Daniel tenía 38 años y sumaba 21 prestando servicio en la policía. Ella tenía 32 y dos nenas chiquitas cuando perdió al compañero de toda su vida. Estaba estudiando marketing y tuvo que dejar. Al principio pensó en irse. Lejos, lo más lejos posible. Tenía algunos amigos en Playa Unión, en Rawson, y creyó que irse para allá podía ayudarla un poco. Era lógico: había pasado toda su vida en el barrio de 7 y 72 y sentía que ya no podía volver a pisarlo nunca más. Ni a sus padres podía ir a ver, porque cada vez que regresaba veía la comisaría donde había trabajado su esposo y la angustia era un nudo que se sentía en la panza. “Todavía me pasa -confiesa-. Desde que lo mataron no pude volver a cruzar la 72. Ahora no pienso en irme porque se que, aunque me vaya, el dolor va a seguir estando”.

Su hija más grande, de 15, empezó terapia y a ella, por ser viuda de un efectivo caído, el ministerio de Seguridad le dio un trabajo haciendo tareas administrativas. “Yo pedí que me dieran algo relacionado con la atención de familiares de personas heridas o muertas -explica-. No sé, pienso que con mi experiencia a lo mejor puedo ayudar a alguien”.

En esa función conoció a Mercedes Amarillo, la mamá de Emanuel Salas, el policía asesinado el 14 de enero pasado en un restaurante de 3 y 530, en Tolosa, durante un robo. Emanuel fue la primera víctima de la inseguridad en nuestra región. Tenía 29 años y, según cuenta su madre, entró a la policía para cumplir un sueño que muchos jóvenes en la Argentina actual ven casi como una quimera: trabajar en blanco.

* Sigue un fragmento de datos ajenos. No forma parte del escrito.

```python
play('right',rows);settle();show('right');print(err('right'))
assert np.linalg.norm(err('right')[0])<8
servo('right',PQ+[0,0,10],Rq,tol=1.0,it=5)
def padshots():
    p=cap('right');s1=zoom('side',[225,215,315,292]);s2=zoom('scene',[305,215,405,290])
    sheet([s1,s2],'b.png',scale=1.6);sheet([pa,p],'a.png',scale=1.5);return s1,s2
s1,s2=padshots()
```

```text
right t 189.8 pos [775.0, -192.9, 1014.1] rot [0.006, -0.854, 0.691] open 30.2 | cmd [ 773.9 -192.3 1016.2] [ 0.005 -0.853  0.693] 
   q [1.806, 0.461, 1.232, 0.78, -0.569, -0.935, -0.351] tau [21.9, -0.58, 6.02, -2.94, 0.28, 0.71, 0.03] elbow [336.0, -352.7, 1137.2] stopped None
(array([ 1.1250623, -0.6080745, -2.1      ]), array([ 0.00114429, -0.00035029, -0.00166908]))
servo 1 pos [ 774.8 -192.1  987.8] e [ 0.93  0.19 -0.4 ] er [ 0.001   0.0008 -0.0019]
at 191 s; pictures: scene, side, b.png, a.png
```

Fue parrillero, remisero, repartidor de pizzas, ayudante de cocina y empleado en un cíber. Finalmente, ingresó a la Policía en 2012 y en 2013 se recibió. “Quería tener un sueldo en blanco -dice una y otra vez su madre, desconsolada-. Ese era su sueño y por eso entró a la policía”.

En la casa de la calle Don Bosco donde vivió toda la vida con sus padres, en Ensenada, nada parece haber cambiado. Pero cualquiera que conozca la historia de esta humilde familia de Testigos de Jehová, sabe que la ausencia de Emanuel es un vacío para el que no existen demasiadas palabras.

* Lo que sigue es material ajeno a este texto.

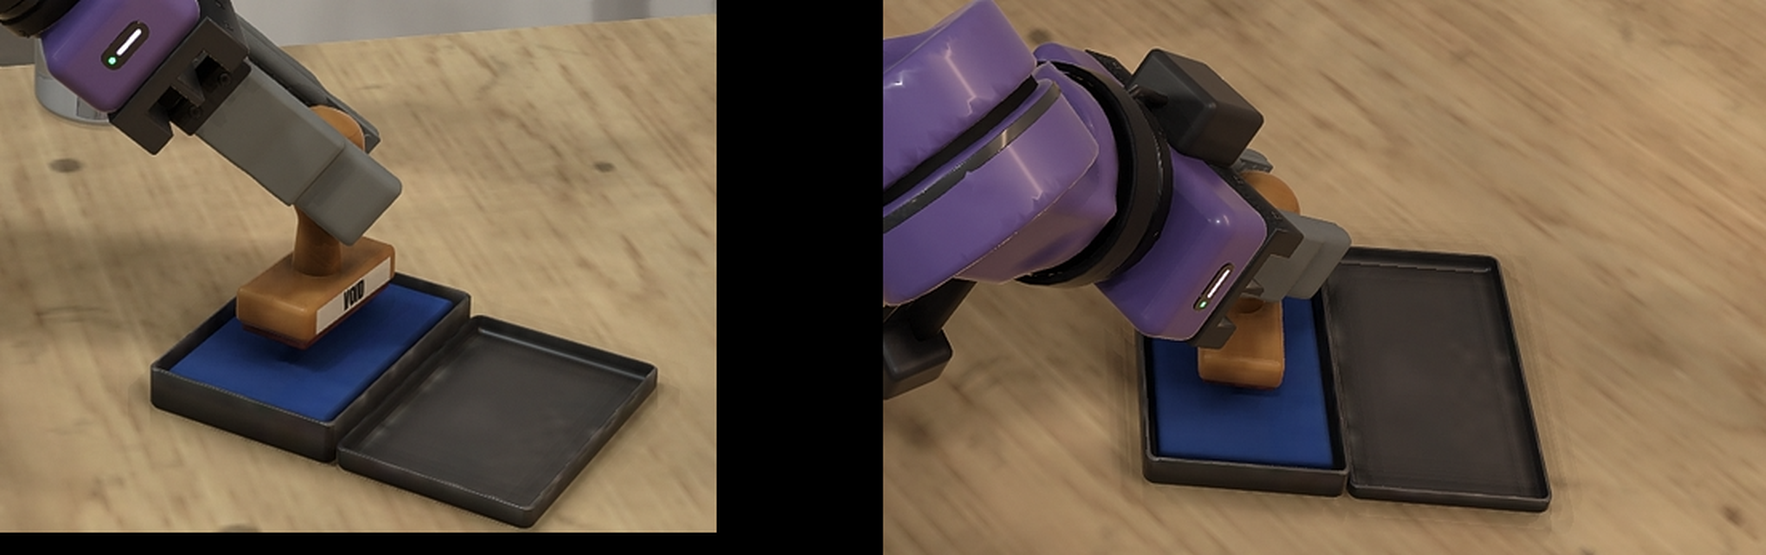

“Uno tiene que seguir adelante porque es lo que él hubiese querido”, dice Elías, uno de sus cuatro hermanos y quien todavía recuerda la charla que tuvieron antes de que lo mataran. “Yo tenía que ir a un lugar y no tenía reloj -cuenta-. Entonces se sacó el suyo y me lo dio. Me dijo que lo cuidara porque me iba a servir. Fue lo último que me dijo”.

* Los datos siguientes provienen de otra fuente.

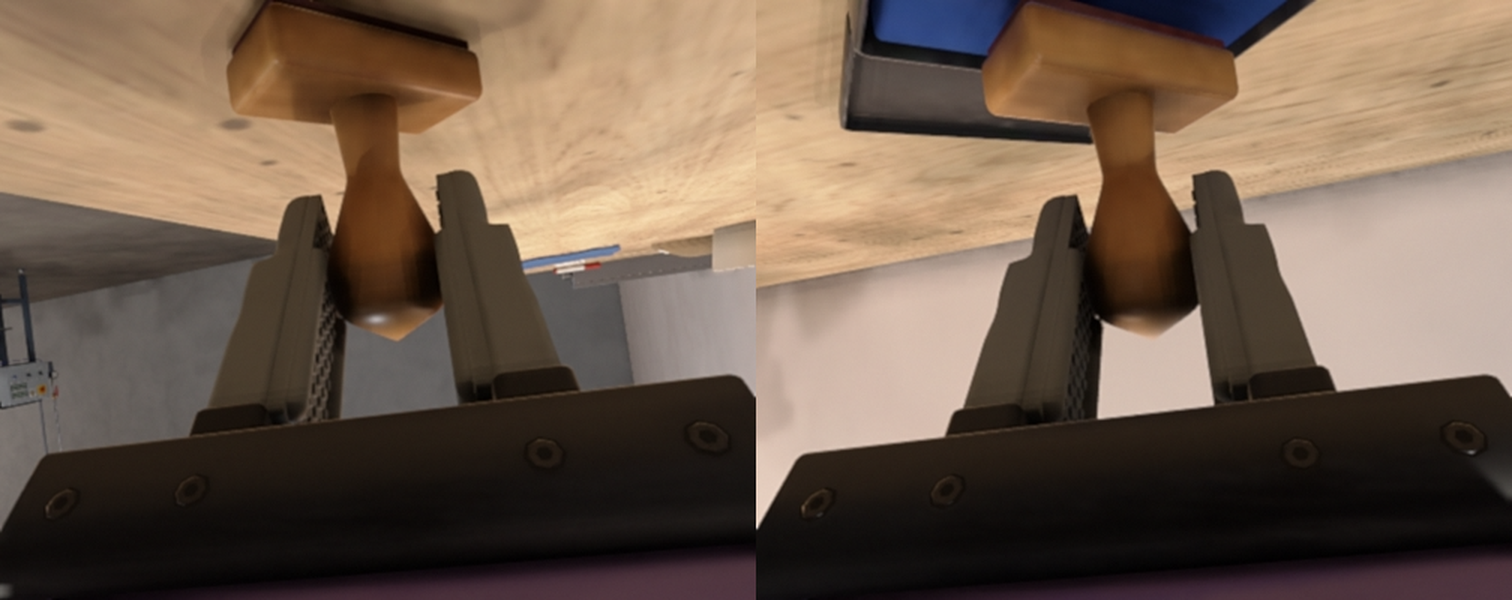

Mercedes dice que la única ayuda para soportar el dolor es la Biblia, y antes de que se le pregunte dice con la voz suavizada por la pena: “No me puedo acostumbrar a que esté muerto. Creo que nunca me voy a acostumbrar y creo también que el drama de la inseguirdad va a seguir empeorando. De eso no tengo dudas”.

Como ella, todos los sobrevivientes del tsunami de la inseguridad saben, sospechan o creen que nunca se van a poder acostumbrar a tanto dolor. Pero saben también que tienen que seguir. Deshechos, conmovidos, aterrados. Como verdaderos sobrevivientes de una pesadilla hecha realidad.